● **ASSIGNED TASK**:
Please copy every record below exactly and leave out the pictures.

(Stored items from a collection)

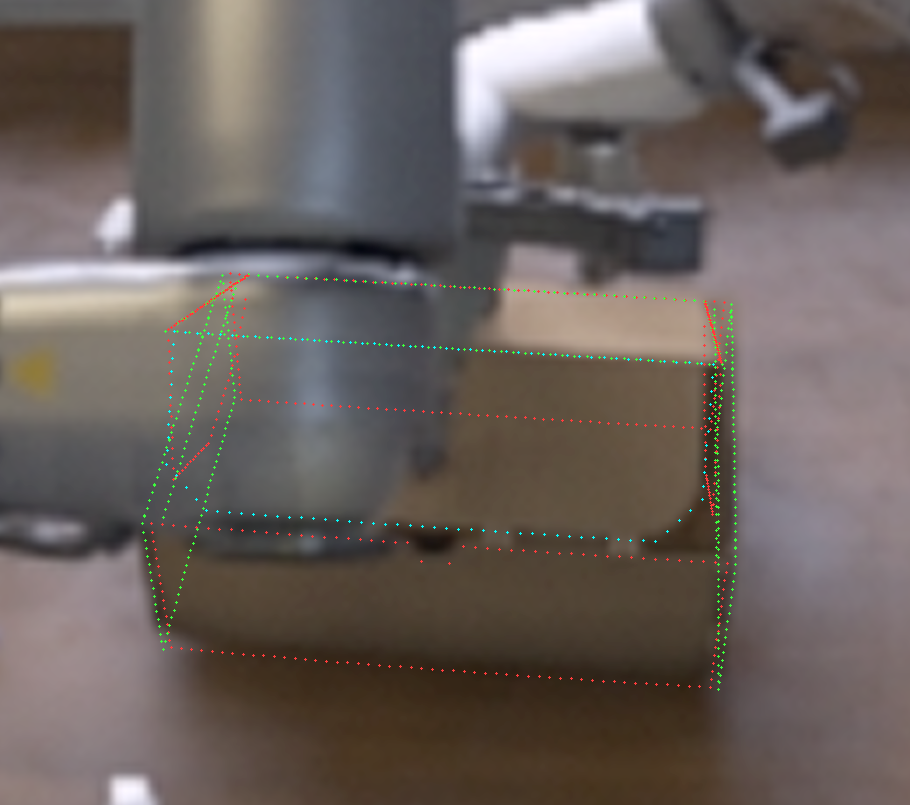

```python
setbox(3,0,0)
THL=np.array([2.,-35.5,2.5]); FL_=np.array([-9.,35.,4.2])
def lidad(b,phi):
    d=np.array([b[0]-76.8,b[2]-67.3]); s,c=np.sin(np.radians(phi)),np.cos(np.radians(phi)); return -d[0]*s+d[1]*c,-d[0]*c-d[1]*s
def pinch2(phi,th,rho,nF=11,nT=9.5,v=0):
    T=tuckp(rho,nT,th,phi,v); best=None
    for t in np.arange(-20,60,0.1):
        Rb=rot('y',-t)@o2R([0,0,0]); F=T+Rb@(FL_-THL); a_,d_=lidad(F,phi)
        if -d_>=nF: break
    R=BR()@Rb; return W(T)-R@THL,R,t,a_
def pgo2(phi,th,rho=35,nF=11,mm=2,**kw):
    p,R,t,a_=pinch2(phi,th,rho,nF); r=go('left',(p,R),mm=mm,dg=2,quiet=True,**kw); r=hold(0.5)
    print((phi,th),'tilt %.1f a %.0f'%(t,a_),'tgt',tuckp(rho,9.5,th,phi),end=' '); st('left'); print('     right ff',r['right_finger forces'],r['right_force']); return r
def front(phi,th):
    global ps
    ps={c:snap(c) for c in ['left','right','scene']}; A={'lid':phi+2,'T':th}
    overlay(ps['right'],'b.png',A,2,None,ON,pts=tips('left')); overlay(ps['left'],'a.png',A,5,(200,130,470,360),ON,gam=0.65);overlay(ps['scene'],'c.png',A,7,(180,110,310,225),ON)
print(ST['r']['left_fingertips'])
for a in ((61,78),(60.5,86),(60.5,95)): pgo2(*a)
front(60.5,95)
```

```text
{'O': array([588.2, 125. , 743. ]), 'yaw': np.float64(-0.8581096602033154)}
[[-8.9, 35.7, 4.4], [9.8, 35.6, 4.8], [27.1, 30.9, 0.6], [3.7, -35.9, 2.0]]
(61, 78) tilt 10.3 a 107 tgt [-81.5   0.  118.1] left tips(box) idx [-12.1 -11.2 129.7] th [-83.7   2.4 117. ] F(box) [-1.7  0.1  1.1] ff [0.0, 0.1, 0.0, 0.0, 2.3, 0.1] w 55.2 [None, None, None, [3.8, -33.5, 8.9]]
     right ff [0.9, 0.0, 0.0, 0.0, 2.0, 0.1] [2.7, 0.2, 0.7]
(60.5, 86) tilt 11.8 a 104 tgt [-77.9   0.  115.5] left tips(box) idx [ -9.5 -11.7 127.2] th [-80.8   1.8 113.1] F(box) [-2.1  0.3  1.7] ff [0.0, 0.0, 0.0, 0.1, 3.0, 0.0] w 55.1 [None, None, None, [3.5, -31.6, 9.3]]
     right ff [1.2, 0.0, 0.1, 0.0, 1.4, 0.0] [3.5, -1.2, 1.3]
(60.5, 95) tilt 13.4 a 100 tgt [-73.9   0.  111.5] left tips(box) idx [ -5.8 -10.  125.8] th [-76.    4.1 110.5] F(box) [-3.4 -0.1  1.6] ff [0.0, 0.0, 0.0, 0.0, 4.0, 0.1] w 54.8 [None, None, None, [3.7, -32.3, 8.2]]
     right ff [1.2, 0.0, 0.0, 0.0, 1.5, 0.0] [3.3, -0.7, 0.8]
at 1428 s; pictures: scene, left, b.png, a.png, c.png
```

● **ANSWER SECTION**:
```python
setbox(3,0,0)
THL=np.array([2.,-35.5,2.5]); FL_=np.array([-9.,35.,4.2])
def lidad(b,phi):
    d=np.array([b[0]-76.8,b[2]-67.3]); s,c=np.sin(np.radians(phi)),np.cos(np.radians(phi)); return -d[0]*s+d[1]*c,-d[0]*c-d[1]*s
def pinch2(phi,th,rho,nF=11,nT=9.5,v=0):
    T=tuckp(rho,nT,th,phi,v); best=None
    for t in np.arange(-20,60,0.1):
        Rb=rot('y',-t)@o2R([0,0,0]); F=T+Rb@(FL_-THL); a_,d_=lidad(F,phi)
        if -d_>=nF: break
    R=BR()@Rb; return W(T)-R@THL,R,t,a_
def pgo2(phi,th,rho=35,nF=11,mm=2,**kw):
    p,R,t,a_=pinch2(phi,th,rho,nF); r=go('left',(p,R),mm=mm,dg=2,quiet=True,**kw); r=hold(0.5)
    print((phi,th),'tilt %.1f a %.0f'%(t,a_),'tgt',tuckp(rho,9.5,th,phi),end=' '); st('left'); print('     right ff',r['right_finger forces'],r['right_force']); return r
def front(phi,th):
    global ps
    ps={c:snap(c) for c in ['left','right','scene']}; A={'lid':phi+2,'T':th}
    overlay(ps['right'],'b.png',A,2,None,ON,pts=tips('left')); overlay(ps['left'],'a.png',A,5,(200,130,470,360),ON,gam=0.65);overlay(ps['scene'],'c.png',A,7,(180,110,310,225),ON)
print(ST['r']['left_fingertips'])
for a in ((61,78),(60.5,86),(60.5,95)): pgo2(*a)
front(60.5,95)
```

```text
{'O': array([588.2, 125. , 743. ]), 'yaw': np.float64(-0.8581096602033154)}
[[-8.9, 35.7, 4.4], [9.8, 35.6, 4.8], [27.1, 30.9, 0.6], [3.7, -35.9, 2.0]]
(61, 78) tilt 10.3 a 107 tgt [-81.5   0.  118.1] left tips(box) idx [-12.1 -11.2 129.7] th [-83.7   2.4 117. ] F(box) [-1.7  0.1  1.1] ff [0.0, 0.1, 0.0, 0.0, 2.3, 0.1] w 55.2 [None, None, None, [3.8, -33.5, 8.9]]
     right ff [0.9, 0.0, 0.0, 0.0, 2.0, 0.1] [2.7, 0.2, 0.7]
(60.5, 86) tilt 11.8 a 104 tgt [-77.9   0.  115.5] left tips(box) idx [ -9.5 -11.7 127.2] th [-80.8   1.8 113.1] F(box) [-2.1  0.3  1.7] ff [0.0, 0.0, 0.0, 0.1, 3.0, 0.0] w 55.1 [None, None, None, [3.5, -31.6, 9.3]]
     right ff [1.2, 0.0, 0.1, 0.0, 1.4, 0.0] [3.5, -1.2, 1.3]
(60.5, 95) tilt 13.4 a 100 tgt [-73.9   0.  111.5] left tips(box) idx [ -5.8 -10.  125.8] th [-76.    4.1 110.5] F(box) [-3.4 -0.1  1.6] ff [0.0, 0.0, 0.0, 0.0, 4.0, 0.1] w 54.8 [None, None, None, [3.7, -32.3, 8.2]]
     right ff [1.2, 0.0, 0.0, 0.0, 1.5, 0.0] [3.3, -0.7, 0.8]
at 1428 s; pictures: scene, left, b.png, a.png, c.png
```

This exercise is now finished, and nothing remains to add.